Susan M. Gordon, Principal Deputy Director of National Intelligence, provides recommendations and comments during the 2nd National Space Council meeting at the John F. Kennedy Space Center Space Shuttle Processing Facility, Florida, Feb. 21, 2018. The council met to discuss and hear testimony about the importance of the U.S. space enterprise. (DoD Photo by U.S. Army Sgt. James K. McCann) by CJCS Flickr photostream, licensed under CC BY-SA 2.0/Original

 

On Sunday, President Trump took to Twitter to announce the departure of Director of National Intelligence Dan Coats. As I said at the time, this is a good thing. Coats has, in my view, shielded the intelligence community from experiencing the consequences of their illegal meddling in the 2016 election in a failed attempt to elect Hillary Clinton and their subsequent involvement is what can only be described as a soft coup attempt. Now that the special prosecutor looking into how this nonsense started is closing in on a lot of people, Coats will be required to assist in providing access to people and documents. He really couldn’t be relied upon to do so as he’s made it very clear that he does not believe he’s actually part of the administration.

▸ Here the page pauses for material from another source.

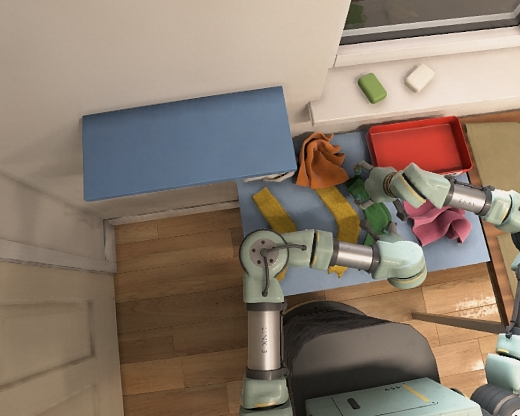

His departure set up a quandary. By law, the designated successor is the deputy director. This makes the ODNI different from basically every other federal agency where the Federal Vacancies Reform Act applies. The problem was that the deputy, Sue Gordon, was an acolyte of John Brennan and a close friend of CIA director Gina Haspel. Brennan, in any other country, would have been imprisoned for treason by now. Haspel was chief of CIA’s London Station as some American agency made numerous runs at members of the Trump campaign team in that city to try to compromise them. Her personal relationships and her quarter-century at CIA all combined to not give a warm fuzzy feeling that she would cooperate with John Durham’s investigation. I advocated dismissing her, along with Coats, using the FVRA to select her successor and then allowing that person to succeed Coats.

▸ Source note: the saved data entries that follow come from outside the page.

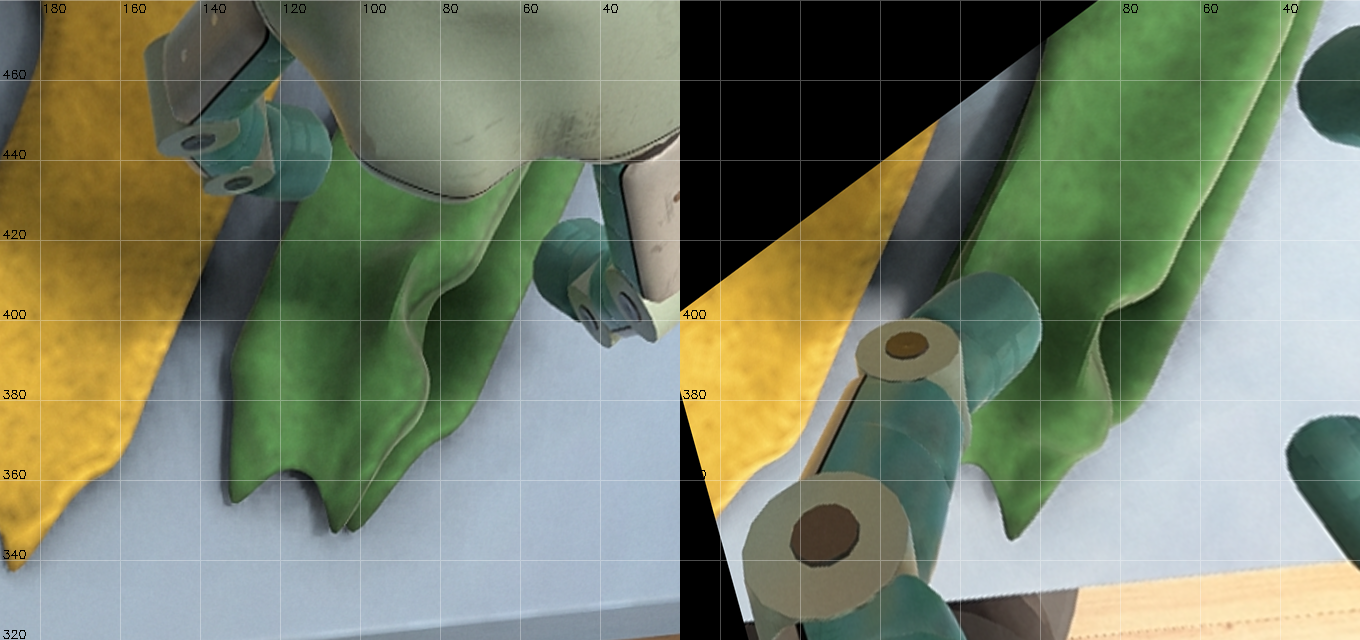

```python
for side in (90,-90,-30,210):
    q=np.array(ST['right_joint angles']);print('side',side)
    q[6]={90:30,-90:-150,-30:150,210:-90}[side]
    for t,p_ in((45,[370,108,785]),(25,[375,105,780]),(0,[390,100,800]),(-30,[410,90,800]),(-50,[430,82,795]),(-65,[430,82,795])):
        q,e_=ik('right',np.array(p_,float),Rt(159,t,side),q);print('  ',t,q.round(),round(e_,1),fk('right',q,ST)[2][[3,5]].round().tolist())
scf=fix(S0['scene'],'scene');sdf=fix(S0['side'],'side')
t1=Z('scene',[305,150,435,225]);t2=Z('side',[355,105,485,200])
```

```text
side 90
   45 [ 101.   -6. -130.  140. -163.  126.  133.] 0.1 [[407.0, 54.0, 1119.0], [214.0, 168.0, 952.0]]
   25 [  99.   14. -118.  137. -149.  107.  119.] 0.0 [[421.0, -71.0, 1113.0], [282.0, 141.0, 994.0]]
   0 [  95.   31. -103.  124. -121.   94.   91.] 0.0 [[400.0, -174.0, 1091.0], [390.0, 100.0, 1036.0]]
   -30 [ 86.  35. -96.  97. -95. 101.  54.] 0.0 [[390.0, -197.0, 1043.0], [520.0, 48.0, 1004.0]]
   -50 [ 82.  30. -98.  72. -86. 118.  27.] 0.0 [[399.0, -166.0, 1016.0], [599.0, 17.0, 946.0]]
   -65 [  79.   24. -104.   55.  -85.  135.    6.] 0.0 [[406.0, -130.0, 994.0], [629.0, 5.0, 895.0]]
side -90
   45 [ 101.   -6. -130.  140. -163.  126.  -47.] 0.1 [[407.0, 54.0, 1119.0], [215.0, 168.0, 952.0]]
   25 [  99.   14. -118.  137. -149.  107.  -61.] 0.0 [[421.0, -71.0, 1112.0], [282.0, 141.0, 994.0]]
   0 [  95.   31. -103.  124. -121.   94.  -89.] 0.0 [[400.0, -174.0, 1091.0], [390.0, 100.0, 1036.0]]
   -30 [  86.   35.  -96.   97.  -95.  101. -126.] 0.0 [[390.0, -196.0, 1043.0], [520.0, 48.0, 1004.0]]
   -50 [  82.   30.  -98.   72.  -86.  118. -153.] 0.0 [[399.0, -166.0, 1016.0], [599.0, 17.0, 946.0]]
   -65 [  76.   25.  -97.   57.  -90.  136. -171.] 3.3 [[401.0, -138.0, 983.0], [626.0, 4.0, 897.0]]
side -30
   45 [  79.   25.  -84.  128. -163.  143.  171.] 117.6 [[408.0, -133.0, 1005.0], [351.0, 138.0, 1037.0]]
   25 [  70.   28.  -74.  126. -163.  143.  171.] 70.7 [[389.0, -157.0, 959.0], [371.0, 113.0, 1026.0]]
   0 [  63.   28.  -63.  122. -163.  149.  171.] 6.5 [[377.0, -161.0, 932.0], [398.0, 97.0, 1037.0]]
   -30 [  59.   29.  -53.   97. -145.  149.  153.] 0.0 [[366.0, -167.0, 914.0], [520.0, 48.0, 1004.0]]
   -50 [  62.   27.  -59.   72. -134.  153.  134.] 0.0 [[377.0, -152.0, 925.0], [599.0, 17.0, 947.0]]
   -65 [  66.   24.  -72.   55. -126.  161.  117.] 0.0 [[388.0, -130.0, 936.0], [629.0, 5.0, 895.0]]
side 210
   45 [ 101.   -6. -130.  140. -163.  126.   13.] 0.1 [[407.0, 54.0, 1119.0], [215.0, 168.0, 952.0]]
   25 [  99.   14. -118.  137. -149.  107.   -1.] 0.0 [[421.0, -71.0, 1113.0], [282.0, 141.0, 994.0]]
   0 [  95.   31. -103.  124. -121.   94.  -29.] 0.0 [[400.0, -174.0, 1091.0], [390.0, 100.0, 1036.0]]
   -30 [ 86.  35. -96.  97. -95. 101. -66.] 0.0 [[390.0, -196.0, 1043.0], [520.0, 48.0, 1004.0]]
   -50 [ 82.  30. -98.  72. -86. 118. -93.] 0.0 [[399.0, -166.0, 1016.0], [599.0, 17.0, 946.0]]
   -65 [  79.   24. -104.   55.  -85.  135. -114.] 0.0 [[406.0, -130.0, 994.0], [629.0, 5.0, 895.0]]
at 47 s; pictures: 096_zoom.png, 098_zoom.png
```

When my post hit Twitter, I was inundated by idiots claiming this could not happen because, apparently, Sue Gordon is mentioned in the Constitution or something. Amazingly, a lot of Twitter morons believe that Executive Branch agencies do not respond to directives from the White House because they “serve the people.” In this bizarro world, the agencies do whatever the hell they want…so long as they are doing what the left wants. You don’t find the same argument used now that Education and HHS are eradicating much of the progressive agenda. And, trust me, these goofs don’t want a lot of armed men deciding they’ve had all the Antifa bullsh** they are going to stand for and rolling into Portland to stand that odoriferous crew up against an wall because they are “serving the people.”

Anyway, yesterday Gordon did the right thing. She resigned.

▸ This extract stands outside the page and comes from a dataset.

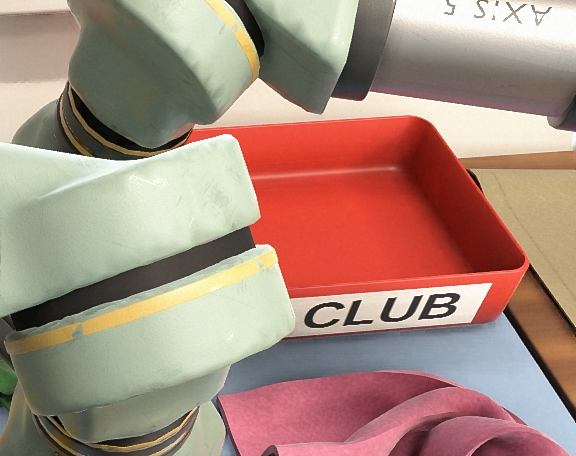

Does this mean I had some inside knowledge or special gift? No. It only means that I could read the law and that TDS hadn’t caused a chronic crainio-rectal infarction that prevented me from seeing what was obviously going to happen. And it continues:

I have to say I was somewhat shocked to find anyone in the federal bureaucracy that still had a sense of honor, much less within the upper reaches of the intelligence community and law enforcement, but perhaps I’ve become too jaded at the antics of Comey and McCabe and Strzok and Mueller and Weissmann and Clapper and Morrell and Brennan to accurately appraise those agencies. She knew the President didn’t have a lot of confidence in her and rather than become another Sally Yates, she accepted that and allowed the President to create his own team without drama.